Fast Protein Liquid Chromatography - Optimizing Protein Purification

Optimizing Protein Purification

Using a combination of chromatographic methods, purification of the target molecule is achieved. The purpose of purifying proteins with FPLC is to deliver quantities of the target at sufficient purity in a biologically active state to suit its further use. The quality of the end product varies depending the type and amount of starting material, efficiency of separation, and selectivity of the purification resin. The ultimate goal of a given purification protocol is to deliver the required yield and purity of the target molecule in the quickest, cheapest, and safest way for acceptable results. The range of purity required can be from that required for basic analysis (SDS-PAGE or ELISA, for example), with only bulk impurities removed, to pure enough for structural analysis (NMR or X-ray crystallography), approaching >99% target molecule. Purity required can also mean pure enough that the biological activity of the target is retained. These demands can be used to determine the amount of starting material required to reach the experimental goal. If the starting material is limited and full optimization of purification protocol cannot be performed, then a safe standard protocol that requires a minimum adjustment and optimization steps are expected. This may not be optimal with respect to experimental time, yield, and economy but it will achieve the experimental goal. On the other hand, if the starting material is enough to develop more complete protocol, the amount of work to reach the separation goal depends on the available sample information and target molecule properties. Limits to development of purification protocols many times depends on the source of the substance to be purified, whether from natural sources (harvested tissues or organisms, for example), recombinant sources (such as using prokaryotic or eukaryotic vectors in their respective expression systems), or totally synthetic sources.

No chromatographic techniques provide 100% yield of active material and overall yields depend on the number of steps in the purification protocol. By optimizing each step for the intended purpose and arranging them that minimizes inter step treatments, the number of steps will be minimized.

A typical multistep purification protocol starts with a preliminary capture step which many times utilizes ion exchange chromatography (IEC). The medium (stationary phase) employed range from large bead resins (good for fast flow rates and little to no sample clarification at the expense of resolution) to small bead resins (for best possible resolution with all other factors being equal). Short and wide column geometries are amenable to high flow rates also at the expense of resolution, typically because of lateral diffusion of sample on the column. For techniques such as size exclusion chromatography to be useful, very long, thin columns and minimal sample volumes (maximum 5% of column volume) are required. Hydrophobic interaction chromatography (HIC) can also be used for first and/ or intermediate steps. Selectivity in HIC is independent of running pH and descending salt gradients are used. For HIC, conditioning involves adding ammonium sulphate to the sample to match the buffer A concentration. If HIC is used before IEC, the ionic strength would have to be lowered to match that of buffer A for IEC step by dilution, dialysis or buffer exchange by gel filtration. This is why IEC is usually performed prior to HIC as the high salt elution conditions for IEC are ideal for binding to HIC resins in the next purification step.
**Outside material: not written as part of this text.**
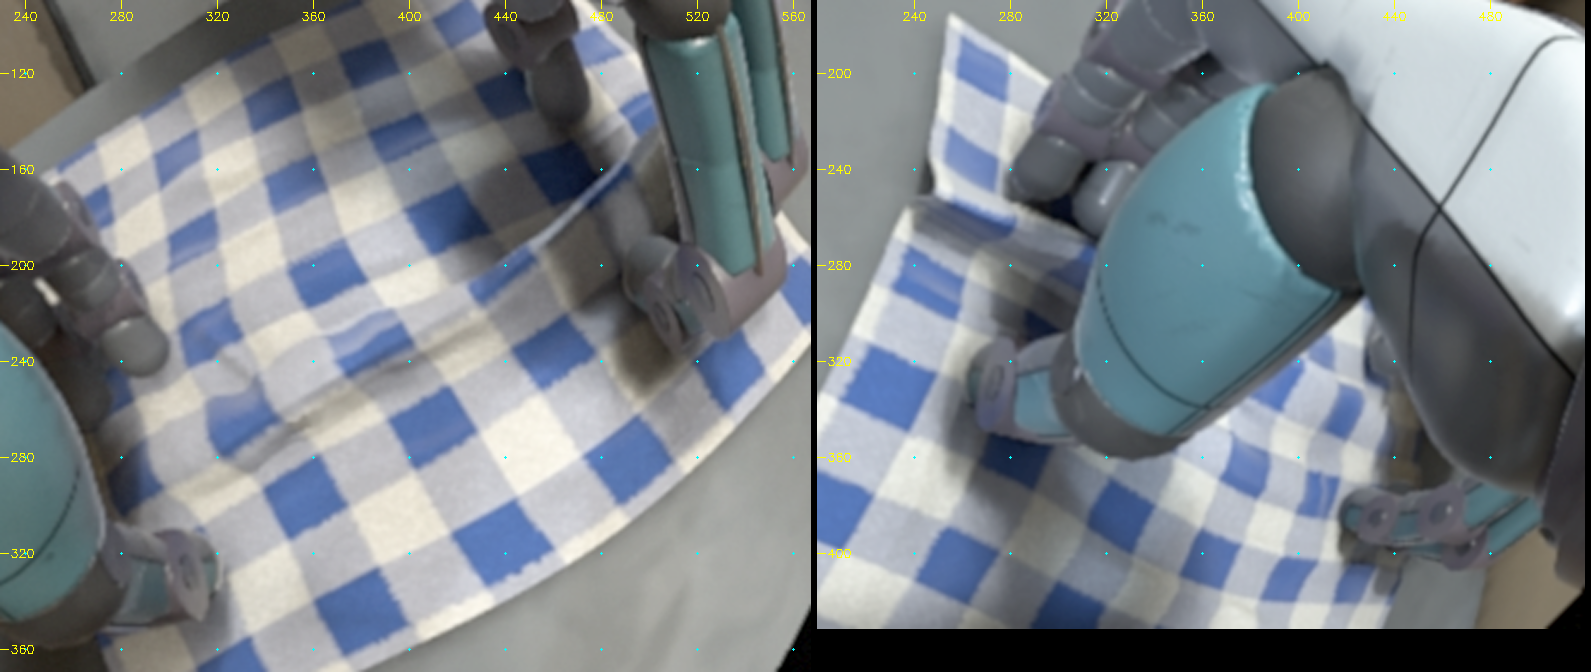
Polishing is used to achieve the final level of purification required and is commonly performed on a gel filtration column. An extra intermediate purification step can be added or optimization of the different steps is performed for improving purity. This extra step usually involves another round of IEC under completely different conditions. Although this is an example of a common purification protocol for proteins, the buffer conditions, flow rates, and resins used to achieve final goals can be chosen to cover broad a range of target proteins. This flexibility is imperative for a functional purification system as all proteins behave differently and often deviate from predictions.